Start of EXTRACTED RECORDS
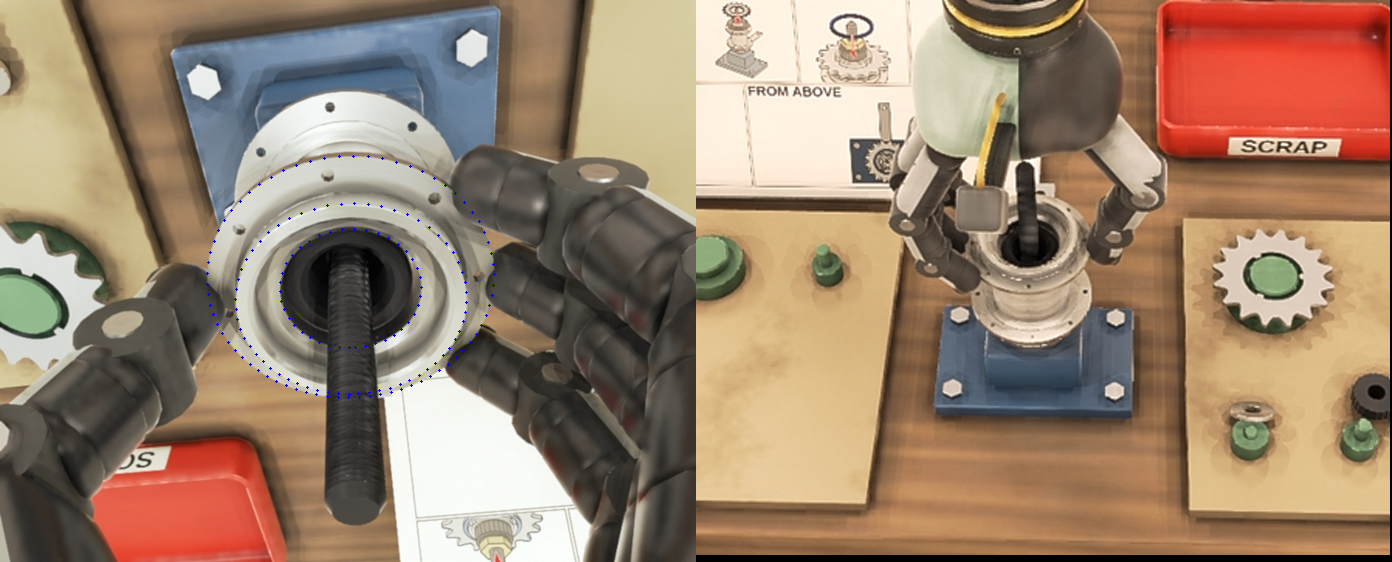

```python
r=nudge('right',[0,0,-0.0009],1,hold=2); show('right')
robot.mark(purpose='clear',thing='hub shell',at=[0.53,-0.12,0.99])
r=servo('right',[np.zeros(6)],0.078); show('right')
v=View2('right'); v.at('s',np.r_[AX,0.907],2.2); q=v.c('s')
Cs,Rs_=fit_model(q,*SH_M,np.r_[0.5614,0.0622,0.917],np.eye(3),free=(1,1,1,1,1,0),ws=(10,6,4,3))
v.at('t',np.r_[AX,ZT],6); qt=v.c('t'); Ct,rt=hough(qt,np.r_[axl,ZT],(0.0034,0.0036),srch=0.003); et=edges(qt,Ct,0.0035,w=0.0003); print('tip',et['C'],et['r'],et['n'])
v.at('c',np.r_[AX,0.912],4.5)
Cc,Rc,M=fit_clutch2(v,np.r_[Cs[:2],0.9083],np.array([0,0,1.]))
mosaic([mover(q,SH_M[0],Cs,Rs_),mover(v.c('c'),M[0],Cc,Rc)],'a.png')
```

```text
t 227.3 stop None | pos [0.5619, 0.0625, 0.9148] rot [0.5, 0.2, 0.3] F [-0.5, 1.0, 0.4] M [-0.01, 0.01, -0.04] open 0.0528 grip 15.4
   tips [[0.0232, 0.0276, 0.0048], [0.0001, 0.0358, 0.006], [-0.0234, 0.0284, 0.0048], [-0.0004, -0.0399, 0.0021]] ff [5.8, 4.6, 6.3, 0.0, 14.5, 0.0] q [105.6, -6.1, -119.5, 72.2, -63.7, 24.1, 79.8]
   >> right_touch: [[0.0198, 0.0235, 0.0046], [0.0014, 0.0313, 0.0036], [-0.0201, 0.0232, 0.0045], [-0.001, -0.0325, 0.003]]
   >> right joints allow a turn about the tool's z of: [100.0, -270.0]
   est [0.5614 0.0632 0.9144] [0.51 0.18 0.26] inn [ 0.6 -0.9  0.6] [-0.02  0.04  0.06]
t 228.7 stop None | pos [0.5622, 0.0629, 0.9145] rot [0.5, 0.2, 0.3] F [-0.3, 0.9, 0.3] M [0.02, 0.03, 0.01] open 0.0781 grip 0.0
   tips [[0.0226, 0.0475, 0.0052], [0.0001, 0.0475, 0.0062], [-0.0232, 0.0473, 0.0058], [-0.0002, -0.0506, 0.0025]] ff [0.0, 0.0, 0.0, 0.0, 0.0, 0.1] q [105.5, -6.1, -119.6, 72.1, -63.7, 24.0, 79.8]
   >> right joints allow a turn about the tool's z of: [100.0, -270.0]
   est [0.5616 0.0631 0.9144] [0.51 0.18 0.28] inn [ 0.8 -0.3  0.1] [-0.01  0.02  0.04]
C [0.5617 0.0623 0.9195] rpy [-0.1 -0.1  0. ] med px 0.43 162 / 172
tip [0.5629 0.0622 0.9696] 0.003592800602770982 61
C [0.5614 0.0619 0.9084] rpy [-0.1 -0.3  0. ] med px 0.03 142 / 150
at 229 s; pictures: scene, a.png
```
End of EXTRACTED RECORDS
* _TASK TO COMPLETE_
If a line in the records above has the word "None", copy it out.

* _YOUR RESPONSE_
t 227.3 stop None | pos [0.5619, 0.0625, 0.9148] rot [0.5, 0.2, 0.3] F [-0.5, 1.0, 0.4] M [-0.01, 0.01, -0.04] open 0.0528 grip 15.4
t 228.7 stop None | pos [0.5622, 0.0629, 0.9145] rot [0.5, 0.2, 0.3] F [-0.3, 0.9, 0.3] M [0.02, 0.03, 0.01] open 0.0781 grip 0.0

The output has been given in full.